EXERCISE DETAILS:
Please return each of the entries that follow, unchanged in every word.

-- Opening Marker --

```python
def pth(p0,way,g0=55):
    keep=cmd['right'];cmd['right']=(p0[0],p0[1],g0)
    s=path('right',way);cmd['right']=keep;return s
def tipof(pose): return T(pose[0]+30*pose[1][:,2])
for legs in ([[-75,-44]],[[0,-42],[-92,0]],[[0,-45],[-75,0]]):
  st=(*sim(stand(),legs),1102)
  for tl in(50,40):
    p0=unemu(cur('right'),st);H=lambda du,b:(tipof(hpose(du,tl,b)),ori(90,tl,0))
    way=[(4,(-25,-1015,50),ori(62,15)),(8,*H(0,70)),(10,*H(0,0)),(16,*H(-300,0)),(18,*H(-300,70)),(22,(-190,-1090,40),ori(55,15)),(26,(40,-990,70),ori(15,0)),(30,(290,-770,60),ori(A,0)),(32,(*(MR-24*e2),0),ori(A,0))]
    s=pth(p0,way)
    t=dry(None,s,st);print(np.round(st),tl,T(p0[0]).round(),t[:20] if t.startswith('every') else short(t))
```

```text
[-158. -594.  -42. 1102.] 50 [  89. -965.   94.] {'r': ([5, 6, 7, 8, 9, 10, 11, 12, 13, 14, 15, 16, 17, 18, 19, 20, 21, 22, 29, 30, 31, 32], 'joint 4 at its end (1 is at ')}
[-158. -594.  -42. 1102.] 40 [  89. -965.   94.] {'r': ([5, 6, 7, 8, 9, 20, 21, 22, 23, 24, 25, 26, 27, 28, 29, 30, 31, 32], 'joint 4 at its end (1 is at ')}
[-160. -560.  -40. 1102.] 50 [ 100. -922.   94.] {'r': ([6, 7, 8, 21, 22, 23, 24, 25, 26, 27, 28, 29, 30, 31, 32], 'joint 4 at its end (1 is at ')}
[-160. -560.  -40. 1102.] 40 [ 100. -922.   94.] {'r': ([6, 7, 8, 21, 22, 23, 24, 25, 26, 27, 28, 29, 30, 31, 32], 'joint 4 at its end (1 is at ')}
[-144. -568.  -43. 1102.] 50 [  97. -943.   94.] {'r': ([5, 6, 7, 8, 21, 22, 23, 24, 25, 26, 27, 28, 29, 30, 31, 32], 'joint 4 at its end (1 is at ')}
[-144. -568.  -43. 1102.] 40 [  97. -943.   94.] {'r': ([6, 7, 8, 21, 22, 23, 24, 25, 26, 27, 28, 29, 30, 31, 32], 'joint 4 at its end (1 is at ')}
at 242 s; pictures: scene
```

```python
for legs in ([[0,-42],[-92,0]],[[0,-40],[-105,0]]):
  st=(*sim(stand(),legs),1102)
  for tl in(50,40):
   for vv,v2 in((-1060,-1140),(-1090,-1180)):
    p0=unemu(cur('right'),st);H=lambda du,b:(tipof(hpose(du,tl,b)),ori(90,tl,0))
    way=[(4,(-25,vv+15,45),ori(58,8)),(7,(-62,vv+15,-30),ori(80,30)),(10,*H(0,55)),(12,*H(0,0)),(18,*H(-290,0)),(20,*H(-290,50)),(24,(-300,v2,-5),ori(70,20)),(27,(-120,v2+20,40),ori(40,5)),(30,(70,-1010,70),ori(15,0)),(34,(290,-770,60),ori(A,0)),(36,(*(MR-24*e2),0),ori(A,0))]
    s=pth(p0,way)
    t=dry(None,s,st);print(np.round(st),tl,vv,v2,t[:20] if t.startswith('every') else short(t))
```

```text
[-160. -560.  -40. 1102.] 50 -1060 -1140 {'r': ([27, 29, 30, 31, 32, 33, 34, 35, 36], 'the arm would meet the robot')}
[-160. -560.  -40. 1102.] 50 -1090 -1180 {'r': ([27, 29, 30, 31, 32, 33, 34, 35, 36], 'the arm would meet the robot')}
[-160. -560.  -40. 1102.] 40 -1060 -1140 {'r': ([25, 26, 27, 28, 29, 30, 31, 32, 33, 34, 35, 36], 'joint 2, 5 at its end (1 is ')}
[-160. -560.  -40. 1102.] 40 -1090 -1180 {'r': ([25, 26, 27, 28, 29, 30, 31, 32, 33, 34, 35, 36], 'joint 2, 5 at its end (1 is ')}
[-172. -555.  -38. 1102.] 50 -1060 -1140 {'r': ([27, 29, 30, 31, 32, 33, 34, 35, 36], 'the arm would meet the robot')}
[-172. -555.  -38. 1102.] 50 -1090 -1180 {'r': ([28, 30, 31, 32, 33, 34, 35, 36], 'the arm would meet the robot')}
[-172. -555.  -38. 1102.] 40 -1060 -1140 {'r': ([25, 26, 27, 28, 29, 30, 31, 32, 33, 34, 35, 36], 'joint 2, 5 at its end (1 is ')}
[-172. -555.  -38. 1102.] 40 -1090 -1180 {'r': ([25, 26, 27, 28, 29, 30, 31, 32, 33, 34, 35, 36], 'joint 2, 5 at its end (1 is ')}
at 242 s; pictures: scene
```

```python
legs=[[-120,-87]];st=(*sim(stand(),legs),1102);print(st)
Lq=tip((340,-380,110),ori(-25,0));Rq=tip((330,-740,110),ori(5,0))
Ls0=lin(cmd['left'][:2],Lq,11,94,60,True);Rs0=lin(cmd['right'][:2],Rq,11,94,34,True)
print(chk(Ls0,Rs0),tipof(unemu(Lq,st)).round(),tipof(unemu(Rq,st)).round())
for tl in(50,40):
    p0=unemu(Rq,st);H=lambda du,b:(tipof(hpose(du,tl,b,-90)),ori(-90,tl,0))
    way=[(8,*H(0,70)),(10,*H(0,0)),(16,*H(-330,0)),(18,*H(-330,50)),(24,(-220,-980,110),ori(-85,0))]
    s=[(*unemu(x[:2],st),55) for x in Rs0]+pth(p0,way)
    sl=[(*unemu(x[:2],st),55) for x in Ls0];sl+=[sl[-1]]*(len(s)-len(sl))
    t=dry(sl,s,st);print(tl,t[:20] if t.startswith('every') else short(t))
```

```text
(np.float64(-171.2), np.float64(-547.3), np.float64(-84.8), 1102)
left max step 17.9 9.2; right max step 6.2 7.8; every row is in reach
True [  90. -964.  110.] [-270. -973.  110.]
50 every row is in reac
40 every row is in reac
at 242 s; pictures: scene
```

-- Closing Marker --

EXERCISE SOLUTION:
```python
def pth(p0,way,g0=55):
    keep=cmd['right'];cmd['right']=(p0[0],p0[1],g0)
    s=path('right',way);cmd['right']=keep;return s
def tipof(pose): return T(pose[0]+30*pose[1][:,2])
for legs in ([[-75,-44]],[[0,-42],[-92,0]],[[0,-45],[-75,0]]):
  st=(*sim(stand(),legs),1102)
  for tl in(50,40):
    p0=unemu(cur('right'),st);H=lambda du,b:(tipof(hpose(du,tl,b)),ori(90,tl,0))
    way=[(4,(-25,-1015,50),ori(62,15)),(8,*H(0,70)),(10,*H(0,0)),(16,*H(-300,0)),(18,*H(-300,70)),(22,(-190,-1090,40),ori(55,15)),(26,(40,-990,70),ori(15,0)),(30,(290,-770,60),ori(A,0)),(32,(*(MR-24*e2),0),ori(A,0))]
    s=pth(p0,way)
    t=dry(None,s,st);print(np.round(st),tl,T(p0[0]).round(),t[:20] if t.startswith('every') else short(t))
```

```text
[-158. -594.  -42. 1102.] 50 [  89. -965.   94.] {'r': ([5, 6, 7, 8, 9, 10, 11, 12, 13, 14, 15, 16, 17, 18, 19, 20, 21, 22, 29, 30, 31, 32], 'joint 4 at its end (1 is at ')}
[-158. -594.  -42. 1102.] 40 [  89. -965.   94.] {'r': ([5, 6, 7, 8, 9, 20, 21, 22, 23, 24, 25, 26, 27, 28, 29, 30, 31, 32], 'joint 4 at its end (1 is at ')}
[-160. -560.  -40. 1102.] 50 [ 100. -922.   94.] {'r': ([6, 7, 8, 21, 22, 23, 24, 25, 26, 27, 28, 29, 30, 31, 32], 'joint 4 at its end (1 is at ')}
[-160. -560.  -40. 1102.] 40 [ 100. -922.   94.] {'r': ([6, 7, 8, 21, 22, 23, 24, 25, 26, 27, 28, 29, 30, 31, 32], 'joint 4 at its end (1 is at ')}
[-144. -568.  -43. 1102.] 50 [  97. -943.   94.] {'r': ([5, 6, 7, 8, 21, 22, 23, 24, 25, 26, 27, 28, 29, 30, 31, 32], 'joint 4 at its end (1 is at ')}
[-144. -568.  -43. 1102.] 40 [  97. -943.   94.] {'r': ([6, 7, 8, 21, 22, 23, 24, 25, 26, 27, 28, 29, 30, 31, 32], 'joint 4 at its end (1 is at ')}
at 242 s; pictures: scene
```

```python
for legs in ([[0,-42],[-92,0]],[[0,-40],[-105,0]]):
  st=(*sim(stand(),legs),1102)
  for tl in(50,40):
   for vv,v2 in((-1060,-1140),(-1090,-1180)):
    p0=unemu(cur('right'),st);H=lambda du,b:(tipof(hpose(du,tl,b)),ori(90,tl,0))
    way=[(4,(-25,vv+15,45),ori(58,8)),(7,(-62,vv+15,-30),ori(80,30)),(10,*H(0,55)),(12,*H(0,0)),(18,*H(-290,0)),(20,*H(-290,50)),(24,(-300,v2,-5),ori(70,20)),(27,(-120,v2+20,40),ori(40,5)),(30,(70,-1010,70),ori(15,0)),(34,(290,-770,60),ori(A,0)),(36,(*(MR-24*e2),0),ori(A,0))]
    s=pth(p0,way)
    t=dry(None,s,st);print(np.round(st),tl,vv,v2,t[:20] if t.startswith('every') else short(t))
```

```text
[-160. -560.  -40. 1102.] 50 -1060 -1140 {'r': ([27, 29, 30, 31, 32, 33, 34, 35, 36], 'the arm would meet the robot')}
[-160. -560.  -40. 1102.] 50 -1090 -1180 {'r': ([27, 29, 30, 31, 32, 33, 34, 35, 36], 'the arm would meet the robot')}
[-160. -560.  -40. 1102.] 40 -1060 -1140 {'r': ([25, 26, 27, 28, 29, 30, 31, 32, 33, 34, 35, 36], 'joint 2, 5 at its end (1 is ')}
[-160. -560.  -40. 1102.] 40 -1090 -1180 {'r': ([25, 26, 27, 28, 29, 30, 31, 32, 33, 34, 35, 36], 'joint 2, 5 at its end (1 is ')}
[-172. -555.  -38. 1102.] 50 -1060 -1140 {'r': ([27, 29, 30, 31, 32, 33, 34, 35, 36], 'the arm would meet the robot')}
[-172. -555.  -38. 1102.] 50 -1090 -1180 {'r': ([28, 30, 31, 32, 33, 34, 35, 36], 'the arm would meet the robot')}
[-172. -555.  -38. 1102.] 40 -1060 -1140 {'r': ([25, 26, 27, 28, 29, 30, 31, 32, 33, 34, 35, 36], 'joint 2, 5 at its end (1 is ')}
[-172. -555.  -38. 1102.] 40 -1090 -1180 {'r': ([25, 26, 27, 28, 29, 30, 31, 32, 33, 34, 35, 36], 'joint 2, 5 at its end (1 is ')}
at 242 s; pictures: scene
```

```python
legs=[[-120,-87]];st=(*sim(stand(),legs),1102);print(st)
Lq=tip((340,-380,110),ori(-25,0));Rq=tip((330,-740,110),ori(5,0))
Ls0=lin(cmd['left'][:2],Lq,11,94,60,True);Rs0=lin(cmd['right'][:2],Rq,11,94,34,True)
print(chk(Ls0,Rs0),tipof(unemu(Lq,st)).round(),tipof(unemu(Rq,st)).round())
for tl in(50,40):
    p0=unemu(Rq,st);H=lambda du,b:(tipof(hpose(du,tl,b,-90)),ori(-90,tl,0))
    way=[(8,*H(0,70)),(10,*H(0,0)),(16,*H(-330,0)),(18,*H(-330,50)),(24,(-220,-980,110),ori(-85,0))]
    s=[(*unemu(x[:2],st),55) for x in Rs0]+pth(p0,way)
    sl=[(*unemu(x[:2],st),55) for x in Ls0];sl+=[sl[-1]]*(len(s)-len(sl))
    t=dry(sl,s,st);print(tl,t[:20] if t.startswith('every') else short(t))
```

```text
(np.float64(-171.2), np.float64(-547.3), np.float64(-84.8), 1102)
left max step 17.9 9.2; right max step 6.2 7.8; every row is in reach
True [  90. -964.  110.] [-270. -973.  110.]
50 every row is in reac
40 every row is in reac
at 242 s; pictures: scene
```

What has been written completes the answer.